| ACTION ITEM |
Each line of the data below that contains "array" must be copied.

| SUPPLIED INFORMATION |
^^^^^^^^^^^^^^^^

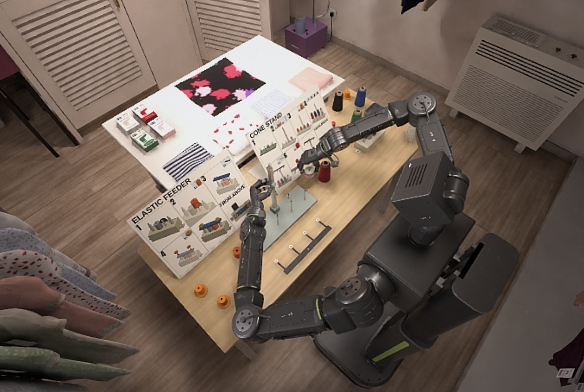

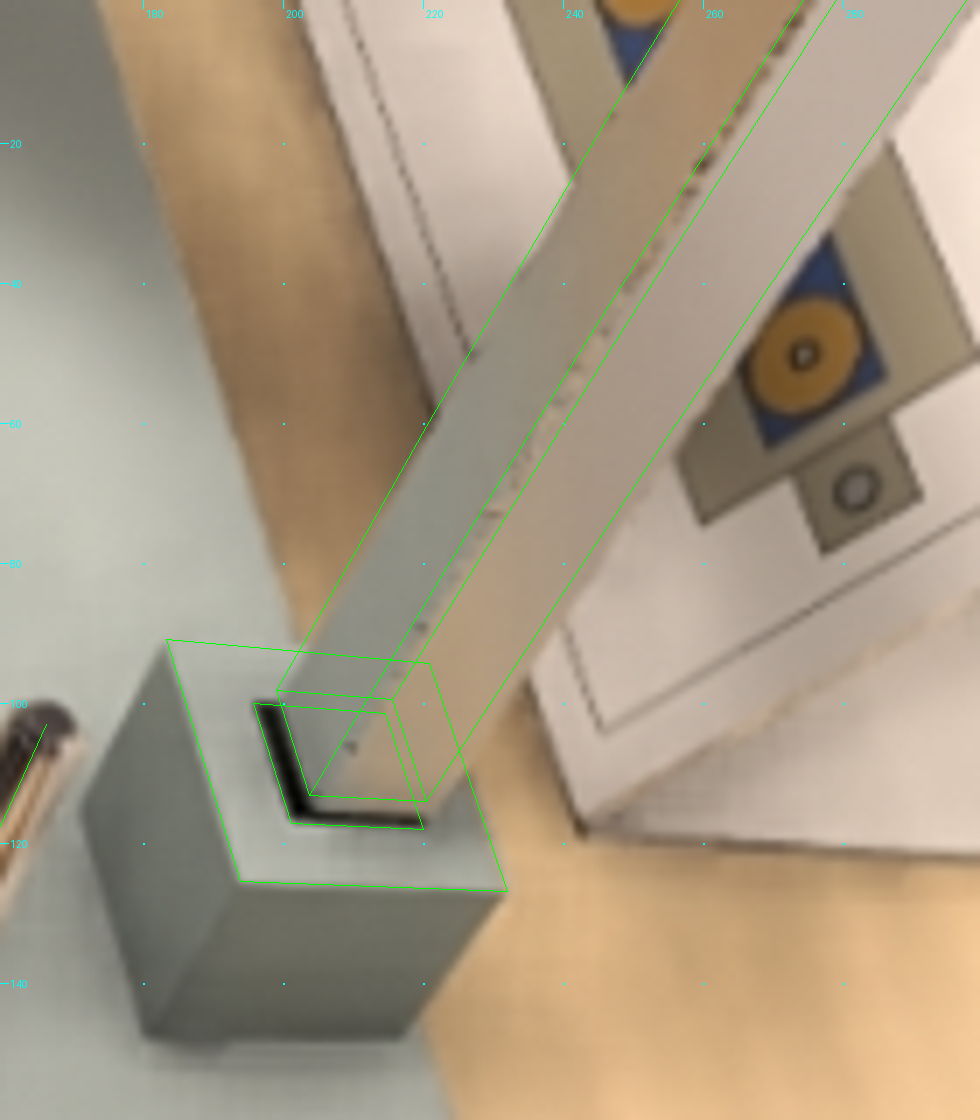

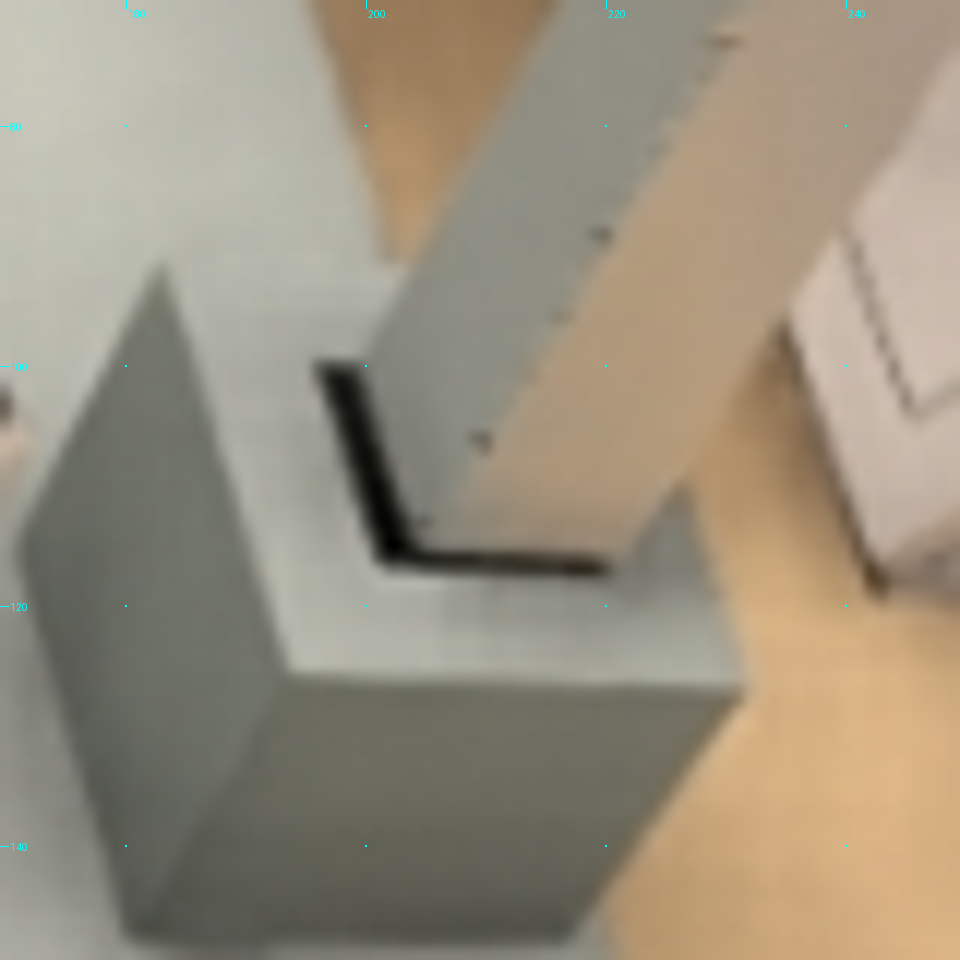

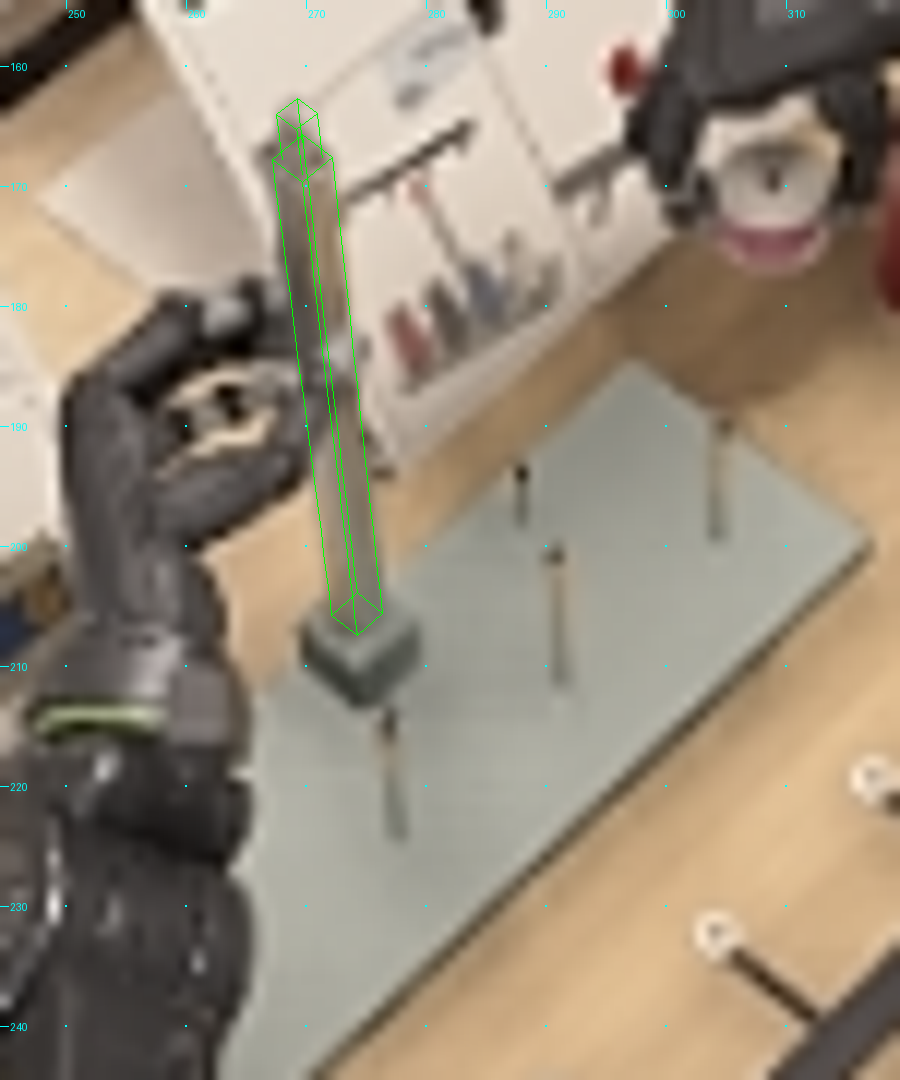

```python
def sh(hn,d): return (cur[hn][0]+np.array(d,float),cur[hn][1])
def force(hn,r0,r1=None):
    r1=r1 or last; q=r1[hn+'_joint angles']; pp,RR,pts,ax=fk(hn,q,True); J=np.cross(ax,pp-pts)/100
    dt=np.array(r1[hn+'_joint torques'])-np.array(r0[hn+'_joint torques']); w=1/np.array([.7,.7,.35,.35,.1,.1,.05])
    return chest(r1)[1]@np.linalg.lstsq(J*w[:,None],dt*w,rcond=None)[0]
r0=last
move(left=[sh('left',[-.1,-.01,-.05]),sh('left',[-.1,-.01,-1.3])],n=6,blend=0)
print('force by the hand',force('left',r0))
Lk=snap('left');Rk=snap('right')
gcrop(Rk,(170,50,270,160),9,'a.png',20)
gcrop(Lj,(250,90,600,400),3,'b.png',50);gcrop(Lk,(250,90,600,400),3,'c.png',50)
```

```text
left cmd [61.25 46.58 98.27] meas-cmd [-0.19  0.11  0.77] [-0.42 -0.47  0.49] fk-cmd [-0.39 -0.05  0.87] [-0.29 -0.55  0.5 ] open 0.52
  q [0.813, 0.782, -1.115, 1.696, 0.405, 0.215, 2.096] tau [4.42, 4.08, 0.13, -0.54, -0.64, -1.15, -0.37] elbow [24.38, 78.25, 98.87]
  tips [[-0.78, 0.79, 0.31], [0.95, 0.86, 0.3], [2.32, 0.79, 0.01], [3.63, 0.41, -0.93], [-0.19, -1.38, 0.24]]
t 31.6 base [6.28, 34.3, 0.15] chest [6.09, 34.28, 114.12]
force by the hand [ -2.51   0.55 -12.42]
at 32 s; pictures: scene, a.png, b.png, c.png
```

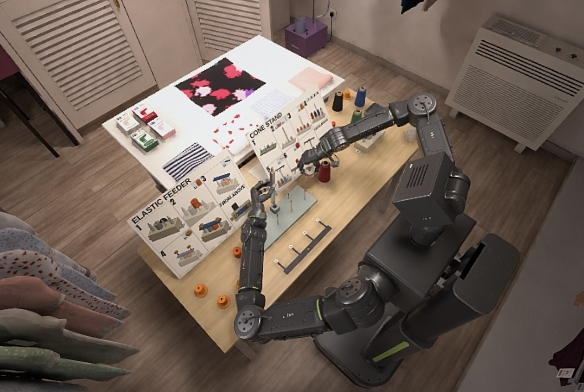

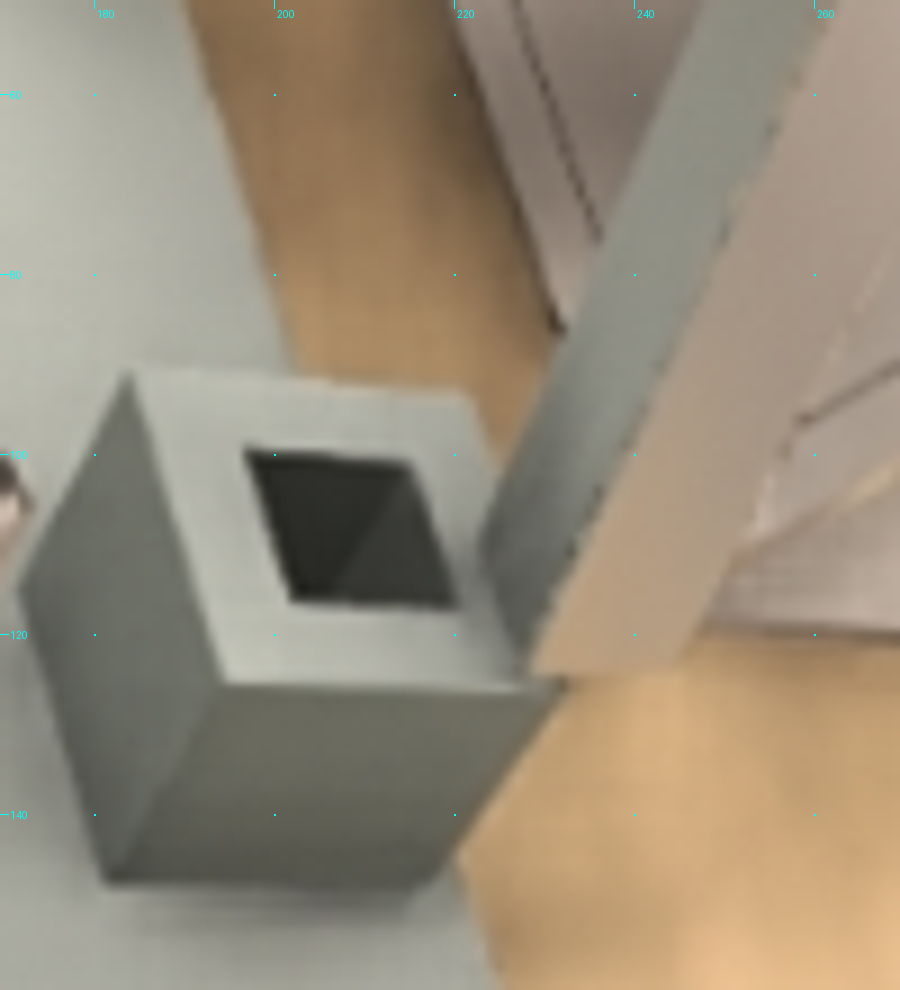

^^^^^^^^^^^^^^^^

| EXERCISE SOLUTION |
def sh(hn,d): return (cur[hn][0]+np.array(d,float),cur[hn][1])
    dt=np.array(r1[hn+'_joint torques'])-np.array(r0[hn+'_joint torques']); w=1/np.array([.7,.7,.35,.35,.1,.1,.05])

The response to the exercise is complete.